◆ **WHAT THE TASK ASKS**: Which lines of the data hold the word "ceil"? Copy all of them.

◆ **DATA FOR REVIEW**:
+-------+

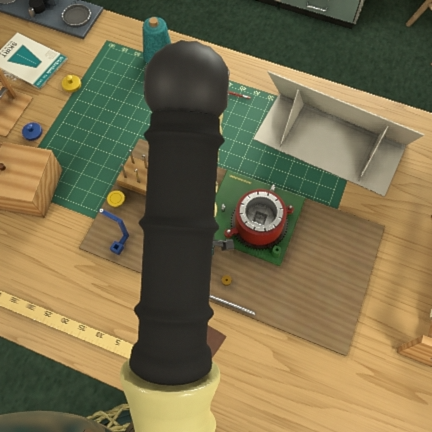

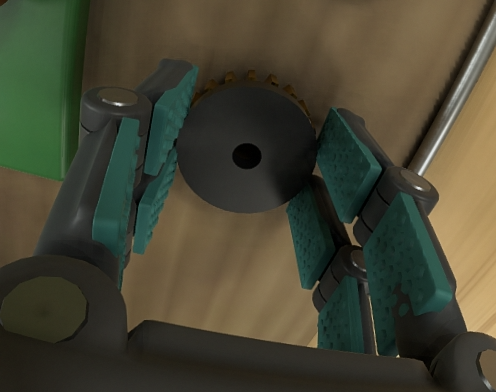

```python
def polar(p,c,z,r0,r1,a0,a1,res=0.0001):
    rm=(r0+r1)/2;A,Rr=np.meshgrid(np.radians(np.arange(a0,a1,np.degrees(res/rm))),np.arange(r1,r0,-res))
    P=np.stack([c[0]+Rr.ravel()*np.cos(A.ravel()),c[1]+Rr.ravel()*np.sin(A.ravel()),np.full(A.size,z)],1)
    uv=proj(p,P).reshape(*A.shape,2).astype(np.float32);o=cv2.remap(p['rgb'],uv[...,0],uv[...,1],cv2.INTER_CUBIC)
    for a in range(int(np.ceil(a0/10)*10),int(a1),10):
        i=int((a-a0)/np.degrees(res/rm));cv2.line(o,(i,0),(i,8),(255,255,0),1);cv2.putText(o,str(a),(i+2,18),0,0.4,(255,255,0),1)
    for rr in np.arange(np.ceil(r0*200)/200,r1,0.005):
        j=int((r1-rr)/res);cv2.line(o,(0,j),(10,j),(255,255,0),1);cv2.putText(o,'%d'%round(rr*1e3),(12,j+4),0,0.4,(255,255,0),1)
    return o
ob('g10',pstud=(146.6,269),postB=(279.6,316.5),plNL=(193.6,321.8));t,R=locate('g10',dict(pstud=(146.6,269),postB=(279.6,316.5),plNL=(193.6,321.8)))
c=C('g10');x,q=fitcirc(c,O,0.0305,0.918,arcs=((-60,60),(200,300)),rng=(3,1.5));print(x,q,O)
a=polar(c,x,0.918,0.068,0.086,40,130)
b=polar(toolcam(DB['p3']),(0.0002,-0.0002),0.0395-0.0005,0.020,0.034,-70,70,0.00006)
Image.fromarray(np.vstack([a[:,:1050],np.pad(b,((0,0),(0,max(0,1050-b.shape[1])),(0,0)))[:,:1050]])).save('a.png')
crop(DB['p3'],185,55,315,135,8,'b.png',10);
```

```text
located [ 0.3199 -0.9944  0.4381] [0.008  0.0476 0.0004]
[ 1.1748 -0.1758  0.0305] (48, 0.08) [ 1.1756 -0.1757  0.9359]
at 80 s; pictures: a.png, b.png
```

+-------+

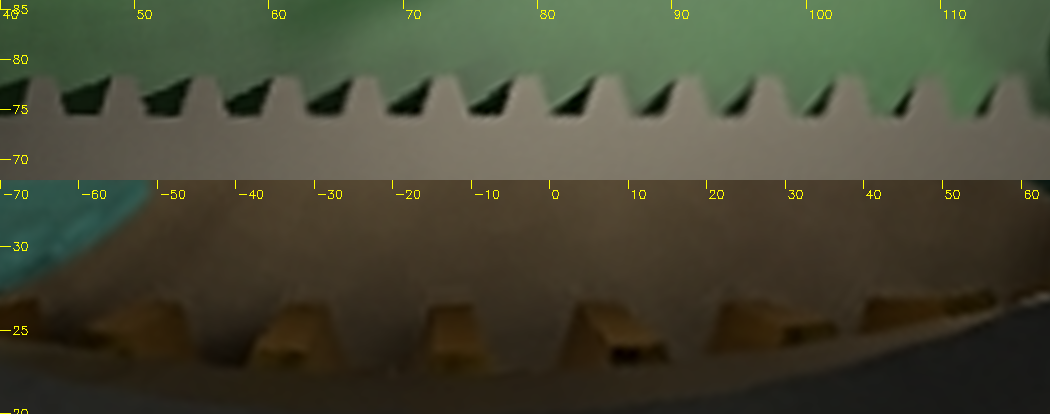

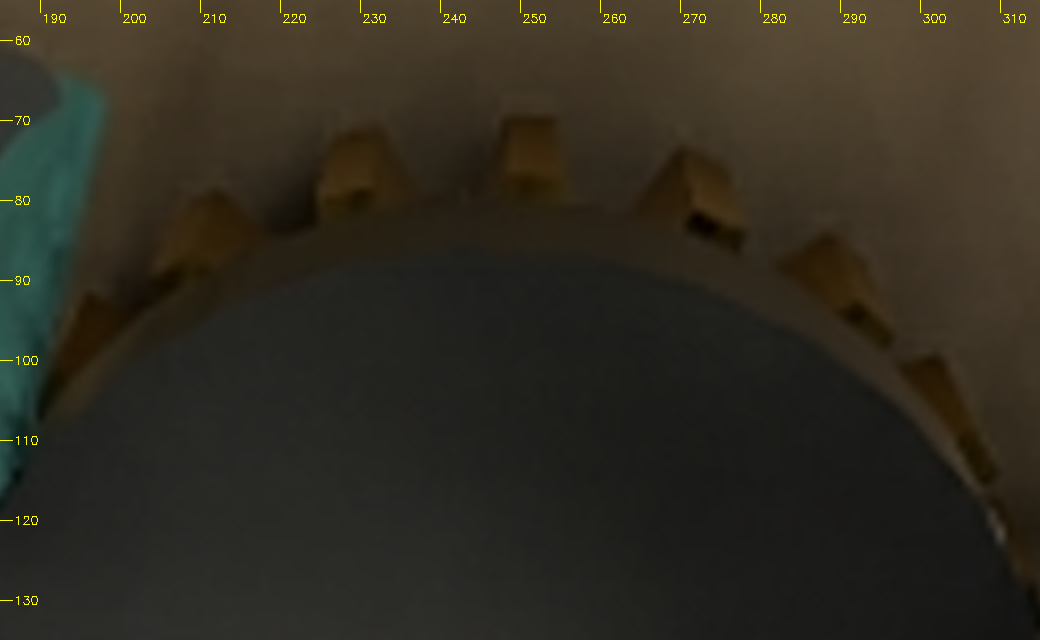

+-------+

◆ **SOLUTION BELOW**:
    for a in range(int(np.ceil(a0/10)*10),int(a1),10):
    for rr in np.arange(np.ceil(r0*200)/200,r1,0.005):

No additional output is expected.